Sunday, November 2, 2025

Mannequin Making

Diggin' through a big pile of midcentury, tabloid style adult magazines, and found this great little article in the December 1949 issue of HIT! magazine. Packed with lovely photos about vintage mannequins (my favorite era of mannies), including the big business practice / making of 'em. I've never heard of this mag before either, but will have more heavenly highlights from it later this month too, --do stay plastered!

5 comments:

Nequam said...

My aunt actually owned a mannequin factory. If you ever went into one of the Warner Brothers or Universal Studios stores while they still existed, you probably saw their work.

Mr. Karswell said...

Would love to see some pix or hear more about this sometime

JMR777 said...

It is always interesting to see the methods and techniques of making items we see in the world around us that we take for granted.
Mannequin making hasn't changed much over the decades, but the detail Mr. Forsberg puts into his creation is a level of craftsmanship that has almost disappeared in today's do it on the cheap world of today.

Sculptor Aston Forsberg did some sculptures in his native Sweden so his work on Mannequins was either early in his career or was a side hustle before side hustles were a thing. I had no luck in finding any information on Miss Gudrun Melander.

And once again, thanks for sharing this magazine with us, it is always a treat to see magazines from the past.

Brian Barnes said...

I love how absolutely manual the mannequin process is. From actually sculpting it, to the reverse mold, to molding, to painting, all skilled craftsmen doing their job.

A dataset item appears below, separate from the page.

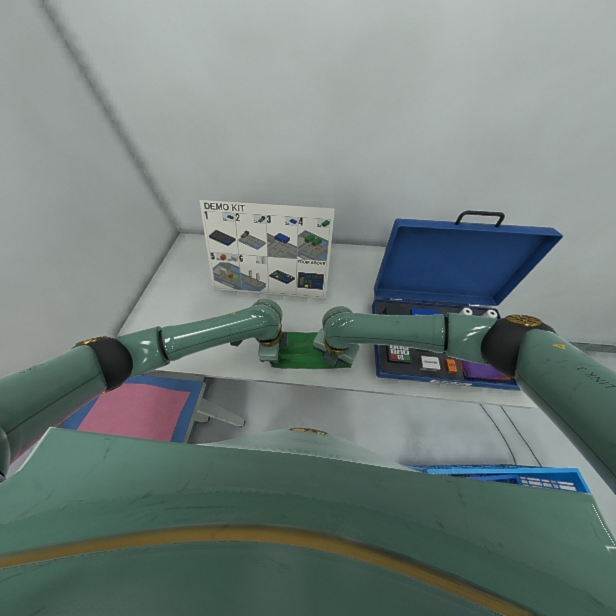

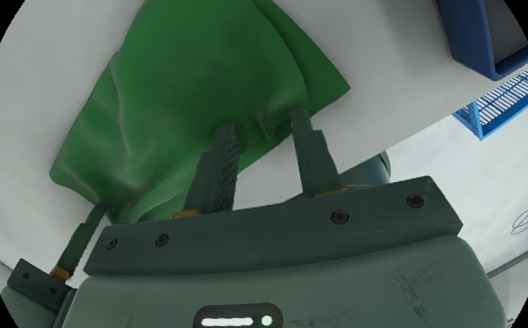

And no men's magazine could stay away from a row of headless nude female torsos. That's men's adventure magazine 101, right there!

I also like how everybody is smoking on the job!

Mr. Cavin said...

I've definitely said this before, but these grainy black and white newsprint pix of disarticulated mannequin parts always hits me as an unusually guilt-free way to evoke atrocity. I mean, I can get the same frisson of horror from flipping through a Hans Bellmer book, but that damns me in a way that enjoying this act of creation does not. So thanks for that!

I swear I've seen the woman billed here as Godrun Melander before (assuming that's her pictured modeling). I'm heading back into the Olga's House of Shame archives till I figure this one out!